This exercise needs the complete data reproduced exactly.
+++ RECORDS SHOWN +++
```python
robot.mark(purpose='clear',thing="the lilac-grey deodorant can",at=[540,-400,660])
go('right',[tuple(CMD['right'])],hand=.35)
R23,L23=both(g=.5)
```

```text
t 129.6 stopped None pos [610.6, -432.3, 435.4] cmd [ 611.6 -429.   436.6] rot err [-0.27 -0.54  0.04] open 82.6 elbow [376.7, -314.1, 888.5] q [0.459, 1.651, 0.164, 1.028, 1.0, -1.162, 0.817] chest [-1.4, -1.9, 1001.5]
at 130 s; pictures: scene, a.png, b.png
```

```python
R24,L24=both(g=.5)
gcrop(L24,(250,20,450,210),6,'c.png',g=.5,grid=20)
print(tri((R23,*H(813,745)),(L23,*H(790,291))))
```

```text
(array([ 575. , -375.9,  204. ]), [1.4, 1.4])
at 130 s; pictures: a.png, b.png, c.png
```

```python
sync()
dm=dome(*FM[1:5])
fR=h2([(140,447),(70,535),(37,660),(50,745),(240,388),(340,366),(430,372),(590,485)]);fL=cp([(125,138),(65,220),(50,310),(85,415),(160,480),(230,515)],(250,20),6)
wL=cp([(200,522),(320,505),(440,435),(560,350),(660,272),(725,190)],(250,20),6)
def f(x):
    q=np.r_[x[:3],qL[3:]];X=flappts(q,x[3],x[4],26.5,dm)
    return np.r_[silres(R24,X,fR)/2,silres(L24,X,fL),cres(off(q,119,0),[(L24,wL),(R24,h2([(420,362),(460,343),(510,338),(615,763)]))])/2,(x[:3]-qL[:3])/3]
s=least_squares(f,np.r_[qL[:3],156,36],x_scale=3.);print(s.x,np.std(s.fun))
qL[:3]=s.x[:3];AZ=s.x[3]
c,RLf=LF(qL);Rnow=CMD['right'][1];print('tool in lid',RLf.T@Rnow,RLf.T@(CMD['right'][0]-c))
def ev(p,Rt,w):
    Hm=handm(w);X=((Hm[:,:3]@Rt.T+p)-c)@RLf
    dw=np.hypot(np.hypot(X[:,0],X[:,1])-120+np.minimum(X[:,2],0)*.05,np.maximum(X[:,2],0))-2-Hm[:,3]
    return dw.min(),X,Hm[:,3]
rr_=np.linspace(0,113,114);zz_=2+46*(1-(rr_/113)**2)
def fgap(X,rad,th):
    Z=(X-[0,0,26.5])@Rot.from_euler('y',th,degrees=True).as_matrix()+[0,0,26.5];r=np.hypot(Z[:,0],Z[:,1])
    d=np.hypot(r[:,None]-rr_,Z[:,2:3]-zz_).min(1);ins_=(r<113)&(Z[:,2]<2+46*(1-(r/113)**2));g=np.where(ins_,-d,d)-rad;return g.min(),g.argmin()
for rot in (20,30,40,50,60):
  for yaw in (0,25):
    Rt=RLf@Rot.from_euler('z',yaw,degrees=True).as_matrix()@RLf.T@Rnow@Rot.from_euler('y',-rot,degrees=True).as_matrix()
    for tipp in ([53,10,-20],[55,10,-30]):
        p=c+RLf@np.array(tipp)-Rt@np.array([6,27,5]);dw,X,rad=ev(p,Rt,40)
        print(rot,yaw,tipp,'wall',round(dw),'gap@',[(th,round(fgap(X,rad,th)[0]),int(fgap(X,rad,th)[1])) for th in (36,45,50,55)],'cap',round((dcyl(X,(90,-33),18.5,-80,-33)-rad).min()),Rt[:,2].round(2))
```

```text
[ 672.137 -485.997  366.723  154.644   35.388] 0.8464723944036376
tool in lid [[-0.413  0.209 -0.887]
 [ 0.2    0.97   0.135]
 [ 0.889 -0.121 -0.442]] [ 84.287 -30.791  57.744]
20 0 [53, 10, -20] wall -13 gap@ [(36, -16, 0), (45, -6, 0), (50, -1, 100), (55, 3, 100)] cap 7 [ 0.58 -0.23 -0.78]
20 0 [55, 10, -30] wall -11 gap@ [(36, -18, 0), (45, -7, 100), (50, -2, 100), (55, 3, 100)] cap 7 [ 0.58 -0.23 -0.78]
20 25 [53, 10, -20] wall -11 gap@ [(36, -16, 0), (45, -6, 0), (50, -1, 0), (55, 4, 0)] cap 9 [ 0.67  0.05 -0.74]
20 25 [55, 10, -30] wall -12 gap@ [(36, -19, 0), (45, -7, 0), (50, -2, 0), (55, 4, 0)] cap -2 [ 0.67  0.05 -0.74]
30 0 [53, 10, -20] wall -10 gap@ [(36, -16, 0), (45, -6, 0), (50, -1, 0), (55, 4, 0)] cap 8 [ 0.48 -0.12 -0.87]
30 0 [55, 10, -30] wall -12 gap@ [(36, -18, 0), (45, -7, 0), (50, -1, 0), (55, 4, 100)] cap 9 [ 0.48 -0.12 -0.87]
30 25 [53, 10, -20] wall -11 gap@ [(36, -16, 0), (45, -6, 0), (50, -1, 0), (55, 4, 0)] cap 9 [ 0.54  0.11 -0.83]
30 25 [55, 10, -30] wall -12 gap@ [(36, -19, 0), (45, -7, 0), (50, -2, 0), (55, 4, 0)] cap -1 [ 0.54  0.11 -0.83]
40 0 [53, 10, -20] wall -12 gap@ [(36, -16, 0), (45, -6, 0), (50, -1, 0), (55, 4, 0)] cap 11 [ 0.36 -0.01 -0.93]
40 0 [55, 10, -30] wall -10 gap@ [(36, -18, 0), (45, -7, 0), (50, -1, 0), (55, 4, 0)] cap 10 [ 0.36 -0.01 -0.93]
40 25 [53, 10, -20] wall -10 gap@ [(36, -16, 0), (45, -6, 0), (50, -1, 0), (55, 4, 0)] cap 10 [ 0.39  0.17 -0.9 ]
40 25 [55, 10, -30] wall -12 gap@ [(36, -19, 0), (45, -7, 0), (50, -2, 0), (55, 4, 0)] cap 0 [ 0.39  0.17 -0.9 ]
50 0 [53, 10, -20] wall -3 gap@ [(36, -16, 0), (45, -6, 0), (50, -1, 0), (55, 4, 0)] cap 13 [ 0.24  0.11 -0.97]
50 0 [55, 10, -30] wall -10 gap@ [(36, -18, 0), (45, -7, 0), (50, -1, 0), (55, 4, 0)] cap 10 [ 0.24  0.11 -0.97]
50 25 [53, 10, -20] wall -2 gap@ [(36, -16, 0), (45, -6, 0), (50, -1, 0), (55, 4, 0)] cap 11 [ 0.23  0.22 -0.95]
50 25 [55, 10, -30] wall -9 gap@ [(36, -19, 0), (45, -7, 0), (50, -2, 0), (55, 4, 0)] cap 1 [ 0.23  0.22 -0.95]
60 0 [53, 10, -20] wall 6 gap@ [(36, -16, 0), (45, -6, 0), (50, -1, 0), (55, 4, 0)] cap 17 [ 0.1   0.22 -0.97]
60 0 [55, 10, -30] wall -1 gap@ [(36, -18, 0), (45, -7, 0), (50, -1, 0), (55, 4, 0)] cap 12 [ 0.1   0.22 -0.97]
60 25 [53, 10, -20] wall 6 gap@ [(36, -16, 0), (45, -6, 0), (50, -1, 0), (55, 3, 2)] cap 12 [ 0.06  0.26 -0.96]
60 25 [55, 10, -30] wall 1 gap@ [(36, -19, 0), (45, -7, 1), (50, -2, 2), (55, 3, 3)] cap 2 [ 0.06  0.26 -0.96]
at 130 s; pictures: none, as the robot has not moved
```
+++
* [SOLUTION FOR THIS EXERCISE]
```python
robot.mark(purpose='clear',thing="the lilac-grey deodorant can",at=[540,-400,660])
go('right',[tuple(CMD['right'])],hand=.35)
R23,L23=both(g=.5)
```

```text
t 129.6 stopped None pos [610.6, -432.3, 435.4] cmd [ 611.6 -429.   436.6] rot err [-0.27 -0.54  0.04] open 82.6 elbow [376.7, -314.1, 888.5] q [0.459, 1.651, 0.164, 1.028, 1.0, -1.162, 0.817] chest [-1.4, -1.9, 1001.5]
at 130 s; pictures: scene, a.png, b.png
```

```python
R24,L24=both(g=.5)
gcrop(L24,(250,20,450,210),6,'c.png',g=.5,grid=20)
print(tri((R23,*H(813,745)),(L23,*H(790,291))))
```

```text
(array([ 575. , -375.9,  204. ]), [1.4, 1.4])
at 130 s; pictures: a.png, b.png, c.png
```

```python
sync()
dm=dome(*FM[1:5])
fR=h2([(140,447),(70,535),(37,660),(50,745),(240,388),(340,366),(430,372),(590,485)]);fL=cp([(125,138),(65,220),(50,310),(85,415),(160,480),(230,515)],(250,20),6)
wL=cp([(200,522),(320,505),(440,435),(560,350),(660,272),(725,190)],(250,20),6)
def f(x):
    q=np.r_[x[:3],qL[3:]];X=flappts(q,x[3],x[4],26.5,dm)
    return np.r_[silres(R24,X,fR)/2,silres(L24,X,fL),cres(off(q,119,0),[(L24,wL),(R24,h2([(420,362),(460,343),(510,338),(615,763)]))])/2,(x[:3]-qL[:3])/3]
s=least_squares(f,np.r_[qL[:3],156,36],x_scale=3.);print(s.x,np.std(s.fun))
qL[:3]=s.x[:3];AZ=s.x[3]
c,RLf=LF(qL);Rnow=CMD['right'][1];print('tool in lid',RLf.T@Rnow,RLf.T@(CMD['right'][0]-c))
def ev(p,Rt,w):
    Hm=handm(w);X=((Hm[:,:3]@Rt.T+p)-c)@RLf
    dw=np.hypot(np.hypot(X[:,0],X[:,1])-120+np.minimum(X[:,2],0)*.05,np.maximum(X[:,2],0))-2-Hm[:,3]
    return dw.min(),X,Hm[:,3]
rr_=np.linspace(0,113,114);zz_=2+46*(1-(rr_/113)**2)
def fgap(X,rad,th):
    Z=(X-[0,0,26.5])@Rot.from_euler('y',th,degrees=True).as_matrix()+[0,0,26.5];r=np.hypot(Z[:,0],Z[:,1])
    d=np.hypot(r[:,None]-rr_,Z[:,2:3]-zz_).min(1);ins_=(r<113)&(Z[:,2]<2+46*(1-(r/113)**2));g=np.where(ins_,-d,d)-rad;return g.min(),g.argmin()
for rot in (20,30,40,50,60):
  for yaw in (0,25):
    Rt=RLf@Rot.from_euler('z',yaw,degrees=True).as_matrix()@RLf.T@Rnow@Rot.from_euler('y',-rot,degrees=True).as_matrix()
    for tipp in ([53,10,-20],[55,10,-30]):
        p=c+RLf@np.array(tipp)-Rt@np.array([6,27,5]);dw,X,rad=ev(p,Rt,40)
        print(rot,yaw,tipp,'wall',round(dw),'gap@',[(th,round(fgap(X,rad,th)[0]),int(fgap(X,rad,th)[1])) for th in (36,45,50,55)],'cap',round((dcyl(X,(90,-33),18.5,-80,-33)-rad).min()),Rt[:,2].round(2))
```

```text
[ 672.137 -485.997  366.723  154.644   35.388] 0.8464723944036376
tool in lid [[-0.413  0.209 -0.887]
 [ 0.2    0.97   0.135]
 [ 0.889 -0.121 -0.442]] [ 84.287 -30.791  57.744]
20 0 [53, 10, -20] wall -13 gap@ [(36, -16, 0), (45, -6, 0), (50, -1, 100), (55, 3, 100)] cap 7 [ 0.58 -0.23 -0.78]
20 0 [55, 10, -30] wall -11 gap@ [(36, -18, 0), (45, -7, 100), (50, -2, 100), (55, 3, 100)] cap 7 [ 0.58 -0.23 -0.78]
20 25 [53, 10, -20] wall -11 gap@ [(36, -16, 0), (45, -6, 0), (50, -1, 0), (55, 4, 0)] cap 9 [ 0.67  0.05 -0.74]
20 25 [55, 10, -30] wall -12 gap@ [(36, -19, 0), (45, -7, 0), (50, -2, 0), (55, 4, 0)] cap -2 [ 0.67  0.05 -0.74]
30 0 [53, 10, -20] wall -10 gap@ [(36, -16, 0), (45, -6, 0), (50, -1, 0), (55, 4, 0)] cap 8 [ 0.48 -0.12 -0.87]
30 0 [55, 10, -30] wall -12 gap@ [(36, -18, 0), (45, -7, 0), (50, -1, 0), (55, 4, 100)] cap 9 [ 0.48 -0.12 -0.87]
30 25 [53, 10, -20] wall -11 gap@ [(36, -16, 0), (45, -6, 0), (50, -1, 0), (55, 4, 0)] cap 9 [ 0.54  0.11 -0.83]
30 25 [55, 10, -30] wall -12 gap@ [(36, -19, 0), (45, -7, 0), (50, -2, 0), (55, 4, 0)] cap -1 [ 0.54  0.11 -0.83]
40 0 [53, 10, -20] wall -12 gap@ [(36, -16, 0), (45, -6, 0), (50, -1, 0), (55, 4, 0)] cap 11 [ 0.36 -0.01 -0.93]
40 0 [55, 10, -30] wall -10 gap@ [(36, -18, 0), (45, -7, 0), (50, -1, 0), (55, 4, 0)] cap 10 [ 0.36 -0.01 -0.93]
40 25 [53, 10, -20] wall -10 gap@ [(36, -16, 0), (45, -6, 0), (50, -1, 0), (55, 4, 0)] cap 10 [ 0.39  0.17 -0.9 ]
40 25 [55, 10, -30] wall -12 gap@ [(36, -19, 0), (45, -7, 0), (50, -2, 0), (55, 4, 0)] cap 0 [ 0.39  0.17 -0.9 ]
50 0 [53, 10, -20] wall -3 gap@ [(36, -16, 0), (45, -6, 0), (50, -1, 0), (55, 4, 0)] cap 13 [ 0.24  0.11 -0.97]
50 0 [55, 10, -30] wall -10 gap@ [(36, -18, 0), (45, -7, 0), (50, -1, 0), (55, 4, 0)] cap 10 [ 0.24  0.11 -0.97]
50 25 [53, 10, -20] wall -2 gap@ [(36, -16, 0), (45, -6, 0), (50, -1, 0), (55, 4, 0)] cap 11 [ 0.23  0.22 -0.95]
50 25 [55, 10, -30] wall -9 gap@ [(36, -19, 0), (45, -7, 0), (50, -2, 0), (55, 4, 0)] cap 1 [ 0.23  0.22 -0.95]
60 0 [53, 10, -20] wall 6 gap@ [(36, -16, 0), (45, -6, 0), (50, -1, 0), (55, 4, 0)] cap 17 [ 0.1   0.22 -0.97]
60 0 [55, 10, -30] wall -1 gap@ [(36, -18, 0), (45, -7, 0), (50, -1, 0), (55, 4, 0)] cap 12 [ 0.1   0.22 -0.97]
60 25 [53, 10, -20] wall 6 gap@ [(36, -16, 0), (45, -6, 0), (50, -1, 0), (55, 3, 2)] cap 12 [ 0.06  0.26 -0.96]
60 25 [55, 10, -30] wall 1 gap@ [(36, -19, 0), (45, -7, 1), (50, -2, 2), (55, 3, 3)] cap 2 [ 0.06  0.26 -0.96]
at 130 s; pictures: none, as the robot has not moved
```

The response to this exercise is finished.